Anyhow, that was a complete side-issue, but certainly one of the hypocrisies I've been trying to point out to my mother for years now (all the JW issues feed into other issues, as a single lie, regardless of what it's about, is enough to call the whole organisation into question). My mother and I have a lovely relationship, in that she still talks to me (because I never got baptised, therefore never got disfellowshipped), and though she can't technically call me an "apostate" she's encouraged by her close network of JW friends not to associate with me. But she does. She's a beautiful lady. I'm worried for her, and it's infuriating to encounter this particularly painful issue, and the awful realisation about what it means for her in terms of giving herself the best chance to rid herself of cancer.
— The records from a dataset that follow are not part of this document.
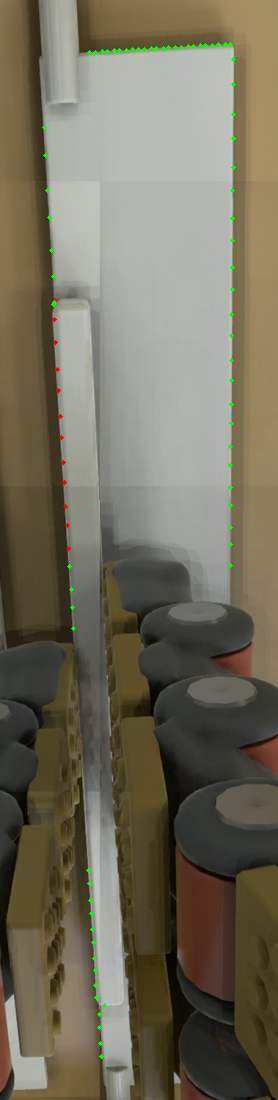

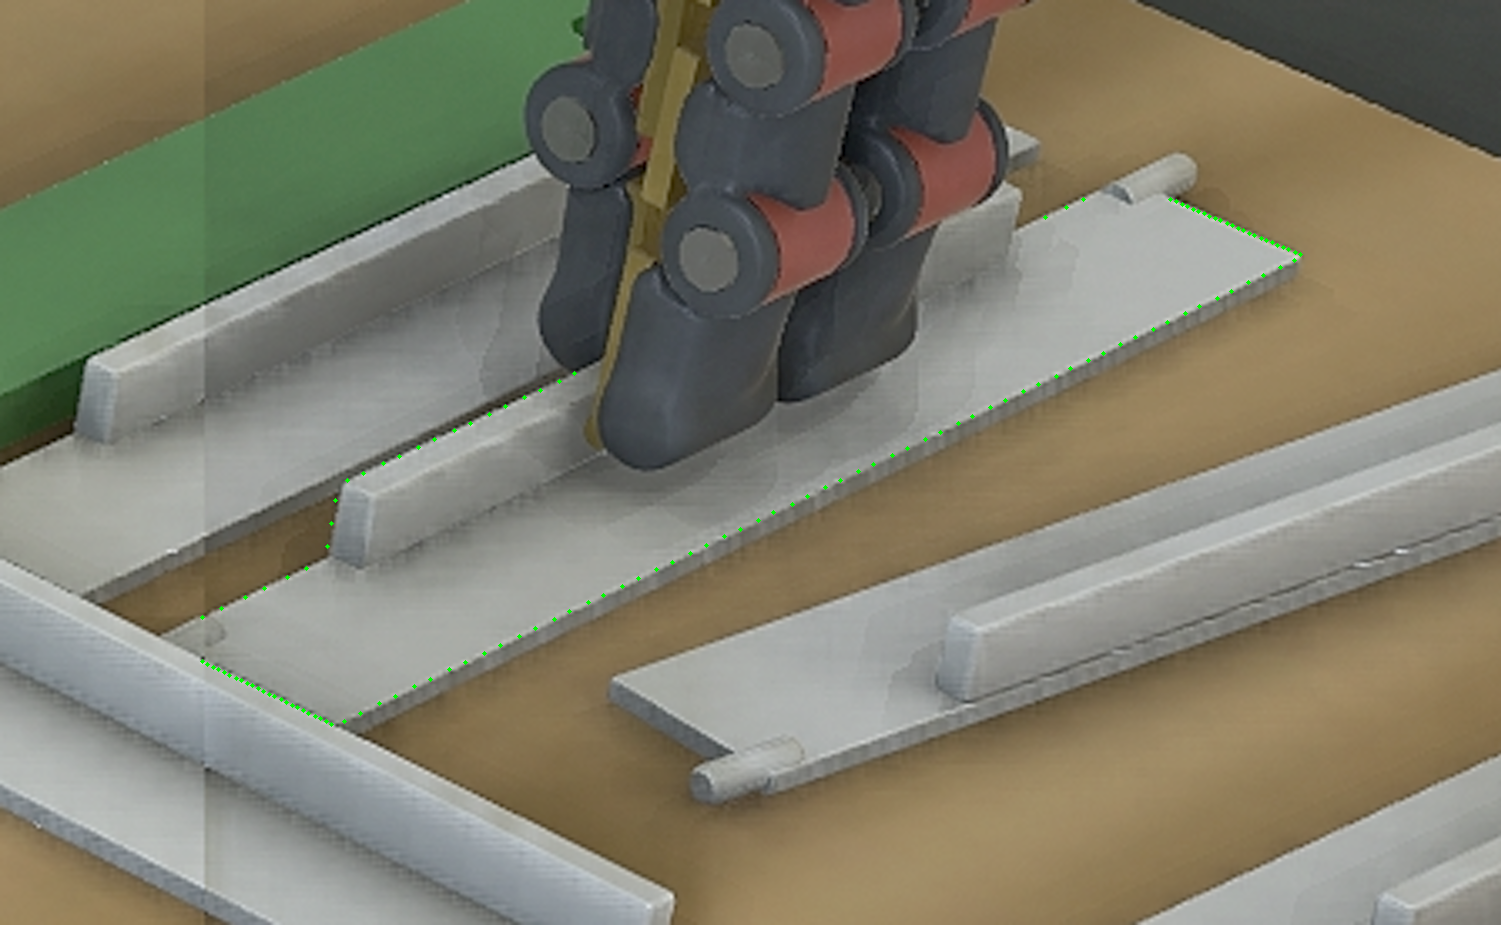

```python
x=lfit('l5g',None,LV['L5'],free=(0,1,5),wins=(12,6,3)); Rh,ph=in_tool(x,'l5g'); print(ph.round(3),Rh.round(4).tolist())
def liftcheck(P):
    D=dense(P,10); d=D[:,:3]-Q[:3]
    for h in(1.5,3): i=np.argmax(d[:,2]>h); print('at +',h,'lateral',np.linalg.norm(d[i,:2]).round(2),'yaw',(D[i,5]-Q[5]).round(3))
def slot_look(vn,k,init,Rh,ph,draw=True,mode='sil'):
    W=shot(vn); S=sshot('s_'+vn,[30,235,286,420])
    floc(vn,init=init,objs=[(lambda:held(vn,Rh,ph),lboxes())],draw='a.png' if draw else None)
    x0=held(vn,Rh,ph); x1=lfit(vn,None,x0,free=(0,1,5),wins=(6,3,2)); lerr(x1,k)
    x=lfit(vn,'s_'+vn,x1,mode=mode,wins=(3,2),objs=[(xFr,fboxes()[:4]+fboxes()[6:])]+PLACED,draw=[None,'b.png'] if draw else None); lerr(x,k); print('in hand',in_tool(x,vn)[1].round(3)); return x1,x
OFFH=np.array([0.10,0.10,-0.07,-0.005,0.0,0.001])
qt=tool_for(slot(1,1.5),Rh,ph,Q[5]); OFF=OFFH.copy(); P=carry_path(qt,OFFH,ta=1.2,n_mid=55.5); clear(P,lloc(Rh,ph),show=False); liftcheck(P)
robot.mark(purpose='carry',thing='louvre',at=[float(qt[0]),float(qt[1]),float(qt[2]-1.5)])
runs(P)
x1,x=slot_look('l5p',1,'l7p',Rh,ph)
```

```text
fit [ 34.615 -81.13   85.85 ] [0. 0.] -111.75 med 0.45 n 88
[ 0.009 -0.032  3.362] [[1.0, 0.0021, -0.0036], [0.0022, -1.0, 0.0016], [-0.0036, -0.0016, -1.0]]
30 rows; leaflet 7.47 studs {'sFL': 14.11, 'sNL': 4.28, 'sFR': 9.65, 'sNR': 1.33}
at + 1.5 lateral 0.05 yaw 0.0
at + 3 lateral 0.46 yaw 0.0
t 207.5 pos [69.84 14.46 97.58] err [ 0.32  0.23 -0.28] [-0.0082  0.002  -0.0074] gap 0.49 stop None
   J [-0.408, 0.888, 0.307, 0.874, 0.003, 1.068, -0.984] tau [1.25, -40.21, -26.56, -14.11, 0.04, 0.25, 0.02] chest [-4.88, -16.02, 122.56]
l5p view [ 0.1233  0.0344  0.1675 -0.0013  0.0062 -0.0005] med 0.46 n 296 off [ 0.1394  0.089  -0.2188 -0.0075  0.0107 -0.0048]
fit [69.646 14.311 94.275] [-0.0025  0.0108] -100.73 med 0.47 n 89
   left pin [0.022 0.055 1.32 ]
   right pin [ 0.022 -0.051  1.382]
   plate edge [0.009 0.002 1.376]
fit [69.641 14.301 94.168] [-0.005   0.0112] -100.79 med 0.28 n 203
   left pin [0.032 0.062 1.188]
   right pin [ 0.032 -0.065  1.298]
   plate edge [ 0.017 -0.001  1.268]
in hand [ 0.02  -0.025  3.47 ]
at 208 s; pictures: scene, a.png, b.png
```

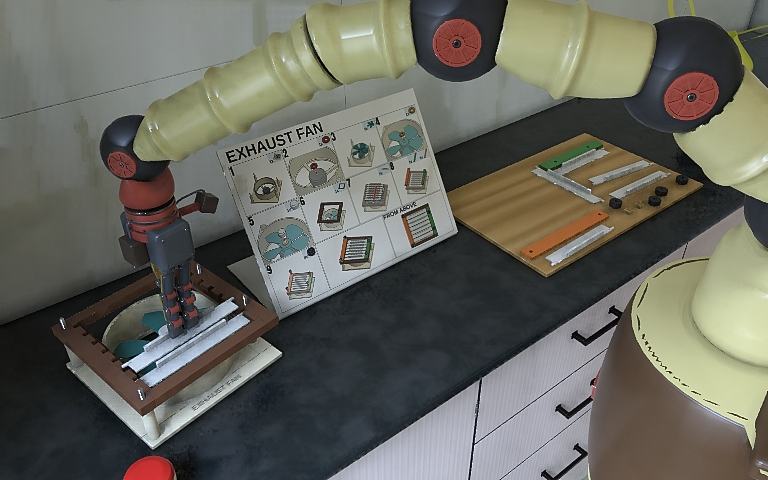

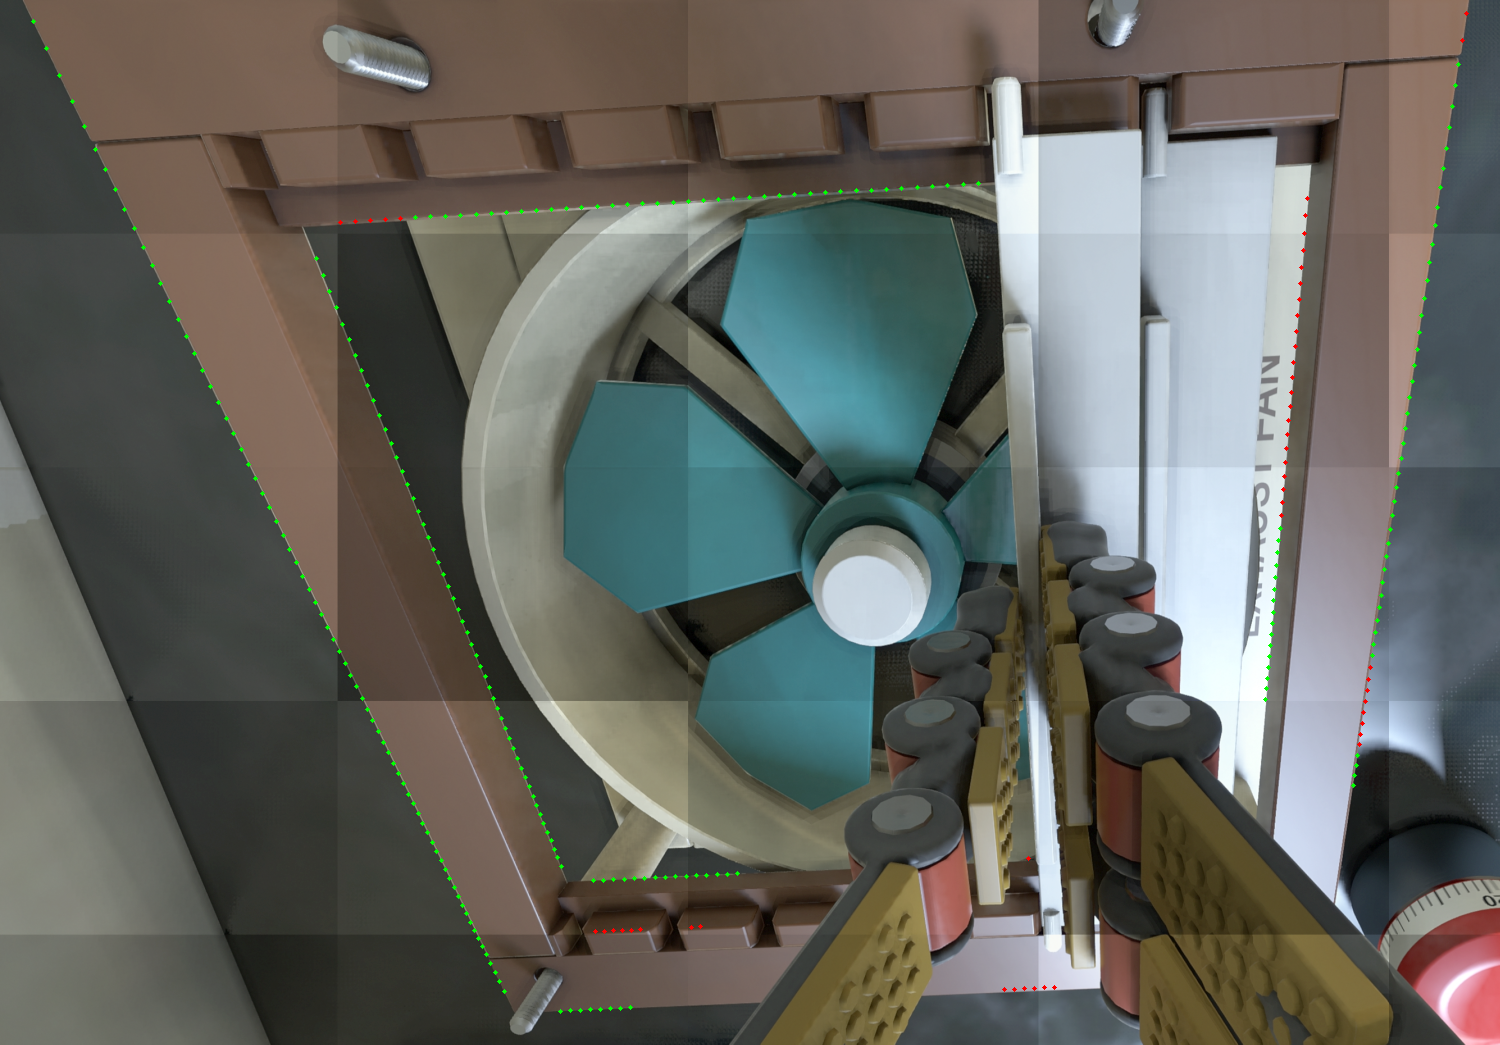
They will pursue chemo if they are able (they need to do a laparoscopy to determine what kind of cancer it is), and they hope that the chemo will shrink the cancer enough so that they can do a more conservative operation without needing to use blood.
All this being said, she's very strong, she doesn't complain, and maybe her faith is actually helping. Optimism and hope seem to be so indicative of a person's bodily health and strength, and I really think that optimistic people have a much better chance of healing than someone who believes a situation is hopeless. And ultimately, I suppose this is the need that religion fills under the guise of "spirituality." People need to have faith in something. Maybe I should leave the issue alone now, and let her be strong, let her believe that she'll see her daughter again, and let her enjoy her network of JW "support" and just be there for her. I've often thought about whether I'd be taking away her hope and happiness if I did convince her to turn away from this religion, and whether that would really be a cruelty instead of a kindness. I still can't help but think it's always better to be free, but maybe that's just me. I'm sure she believes she's already free, and maybe she is.
Thank you, anyone who has bothered to read this.